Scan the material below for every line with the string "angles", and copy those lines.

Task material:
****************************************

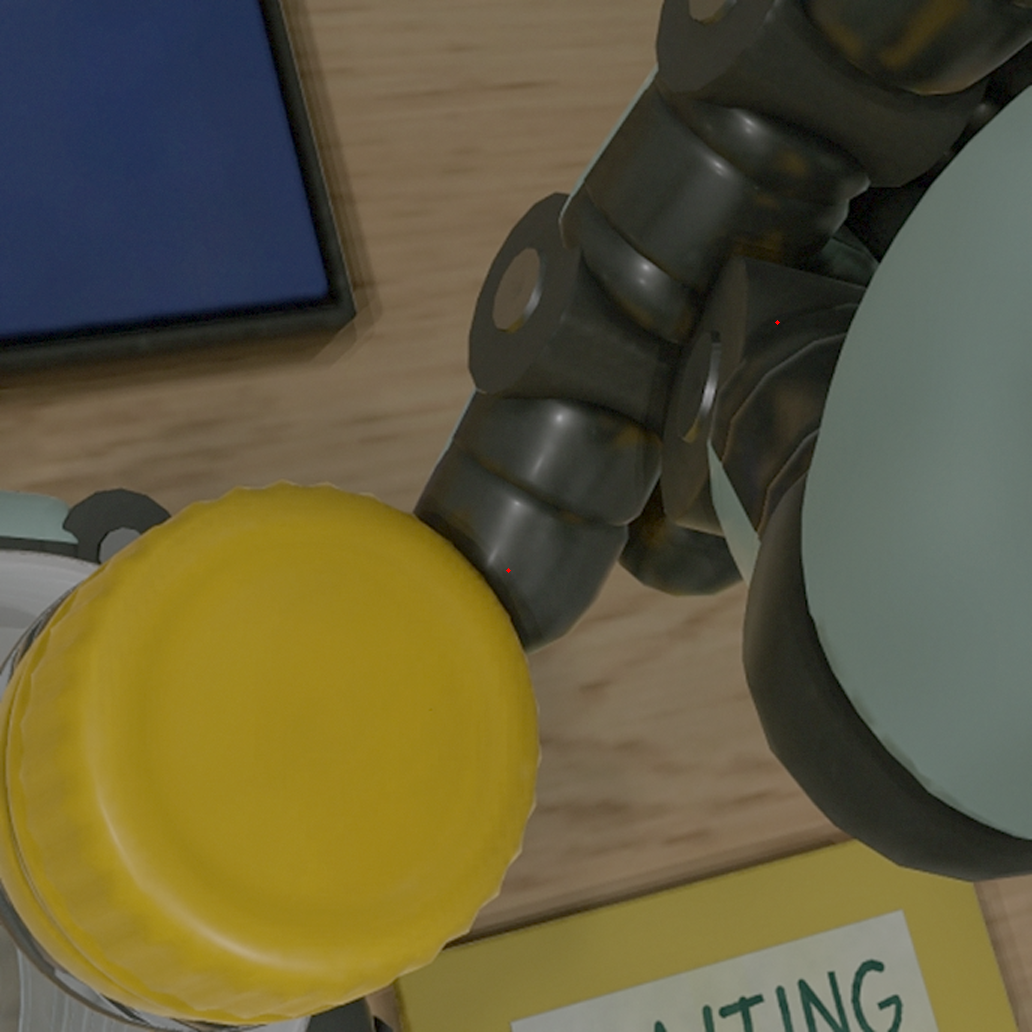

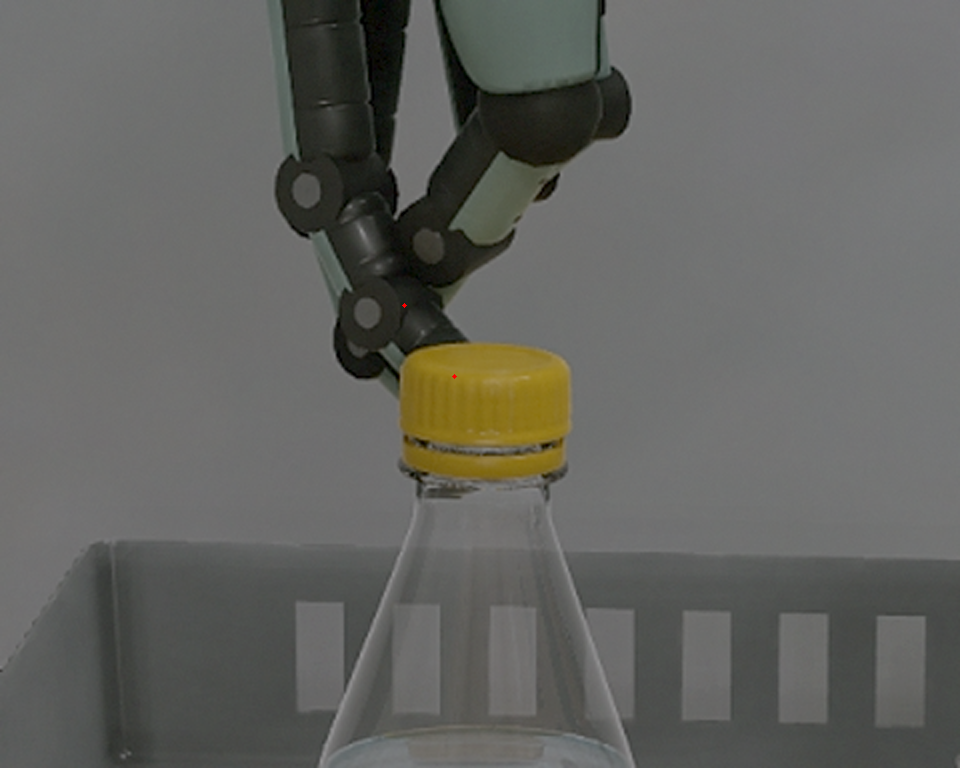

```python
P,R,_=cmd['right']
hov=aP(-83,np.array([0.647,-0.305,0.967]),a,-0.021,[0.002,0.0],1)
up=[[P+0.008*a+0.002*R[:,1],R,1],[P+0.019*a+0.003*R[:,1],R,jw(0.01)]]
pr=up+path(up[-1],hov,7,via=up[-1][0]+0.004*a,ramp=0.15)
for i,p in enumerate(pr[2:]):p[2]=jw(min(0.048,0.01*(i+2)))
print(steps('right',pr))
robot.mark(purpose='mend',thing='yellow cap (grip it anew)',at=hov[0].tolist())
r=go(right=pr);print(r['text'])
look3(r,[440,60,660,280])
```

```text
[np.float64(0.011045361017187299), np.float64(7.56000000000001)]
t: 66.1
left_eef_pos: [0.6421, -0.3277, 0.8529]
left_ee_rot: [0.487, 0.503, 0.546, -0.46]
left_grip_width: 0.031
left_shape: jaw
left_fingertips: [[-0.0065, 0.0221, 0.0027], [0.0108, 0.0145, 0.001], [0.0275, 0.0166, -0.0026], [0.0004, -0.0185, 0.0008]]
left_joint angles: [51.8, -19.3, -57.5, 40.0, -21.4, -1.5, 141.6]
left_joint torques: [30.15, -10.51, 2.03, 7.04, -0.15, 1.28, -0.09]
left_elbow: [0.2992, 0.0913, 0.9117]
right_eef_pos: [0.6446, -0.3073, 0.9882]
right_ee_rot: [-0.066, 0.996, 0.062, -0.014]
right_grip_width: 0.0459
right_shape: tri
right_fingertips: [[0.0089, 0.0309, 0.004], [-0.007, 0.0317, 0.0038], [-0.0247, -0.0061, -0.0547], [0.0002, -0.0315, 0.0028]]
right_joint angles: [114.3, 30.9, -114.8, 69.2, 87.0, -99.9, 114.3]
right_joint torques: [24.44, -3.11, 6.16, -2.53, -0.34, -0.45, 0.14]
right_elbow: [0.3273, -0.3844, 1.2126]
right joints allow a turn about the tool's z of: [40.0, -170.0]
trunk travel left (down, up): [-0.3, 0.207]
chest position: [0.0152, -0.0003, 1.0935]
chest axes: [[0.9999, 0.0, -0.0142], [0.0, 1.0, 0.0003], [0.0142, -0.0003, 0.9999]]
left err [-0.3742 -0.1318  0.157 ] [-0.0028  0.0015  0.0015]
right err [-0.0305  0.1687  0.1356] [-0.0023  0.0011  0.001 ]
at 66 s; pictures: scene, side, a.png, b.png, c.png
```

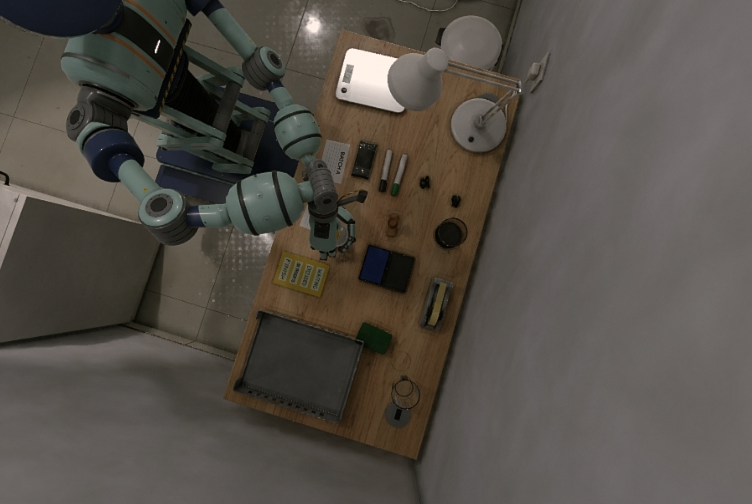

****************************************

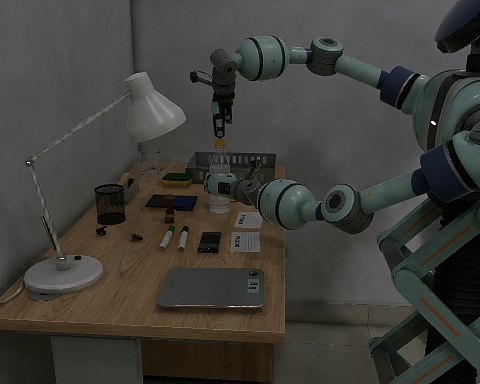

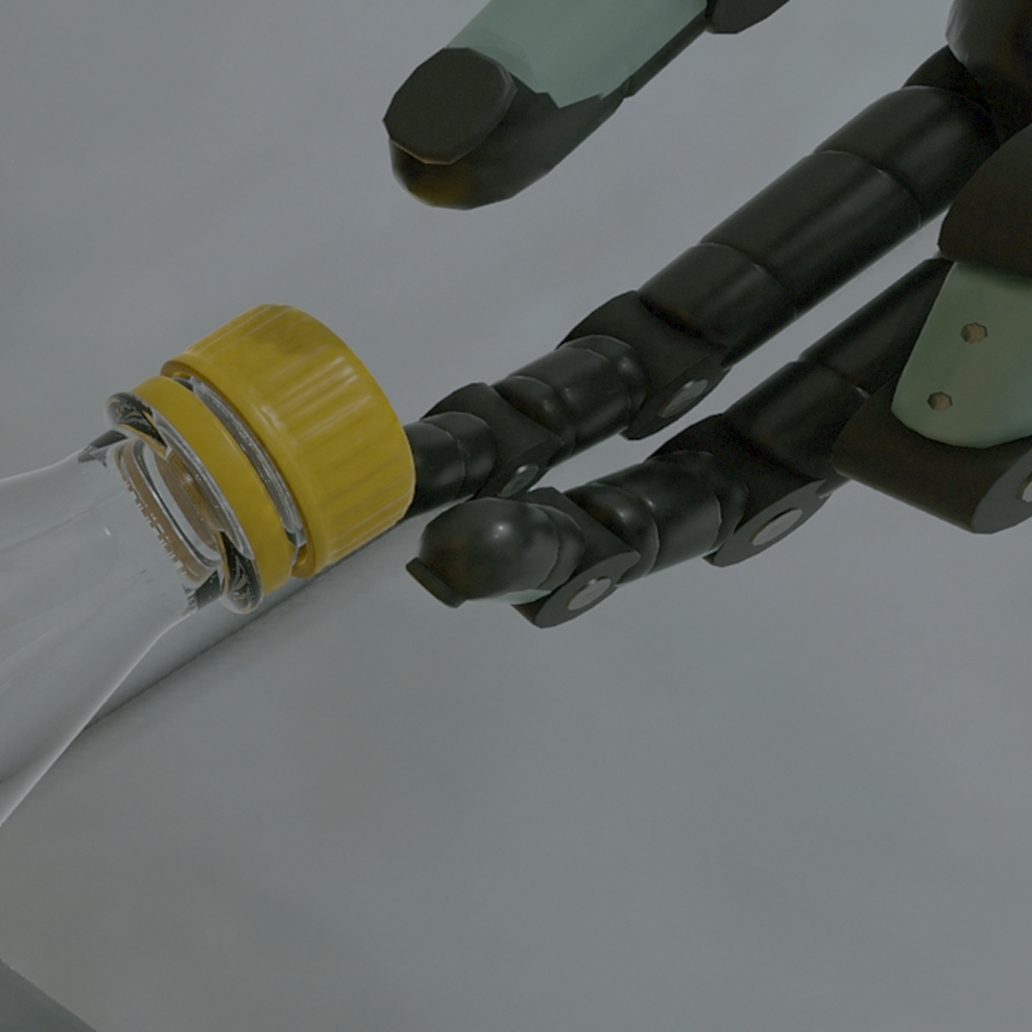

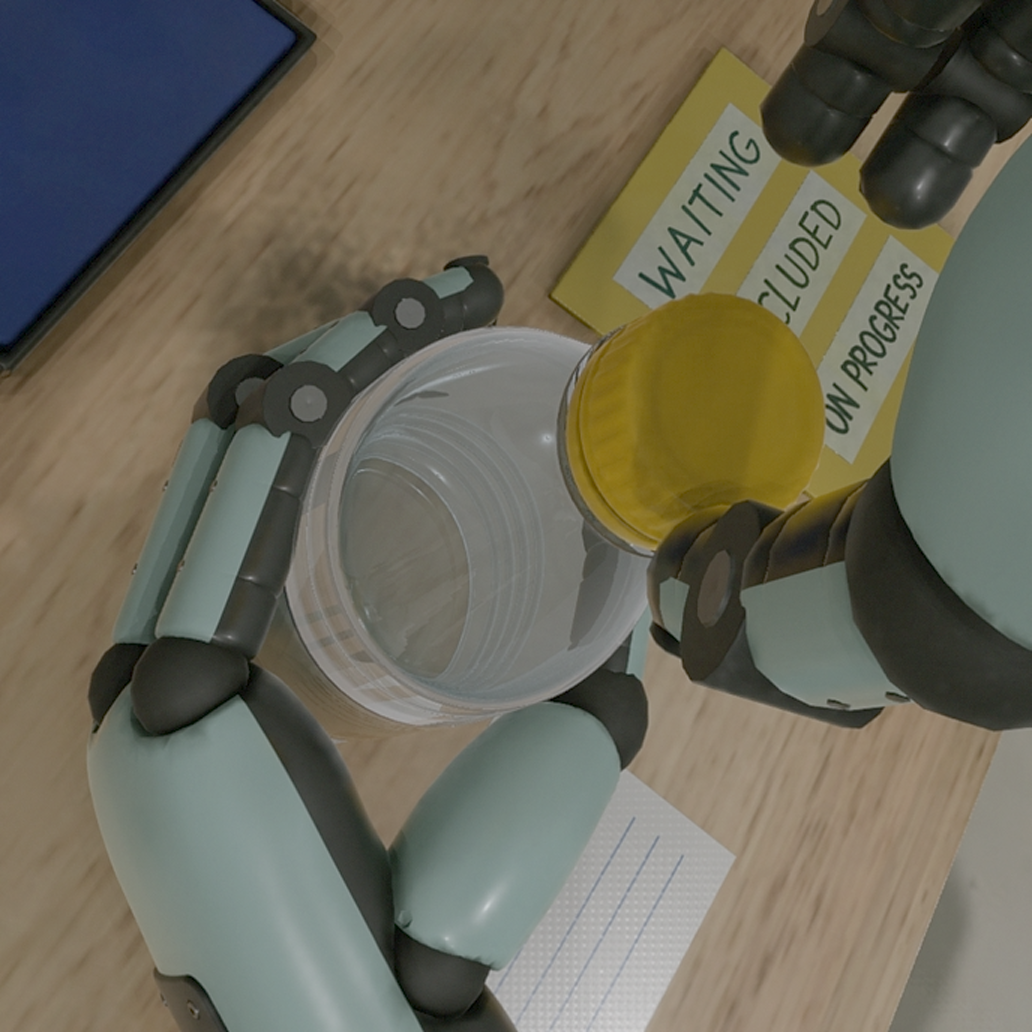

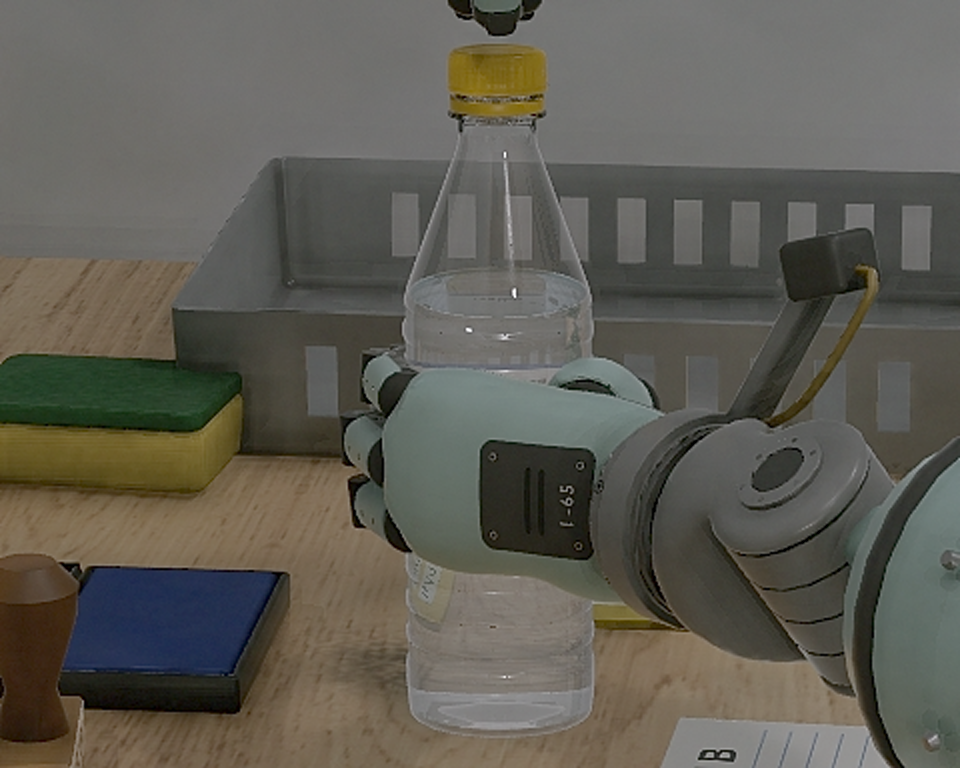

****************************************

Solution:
left_joint angles: [51.8, -19.3, -57.5, 40.0, -21.4, -1.5, 141.6]
right_joint angles: [114.3, 30.9, -114.8, 69.2, 87.0, -99.9, 114.3]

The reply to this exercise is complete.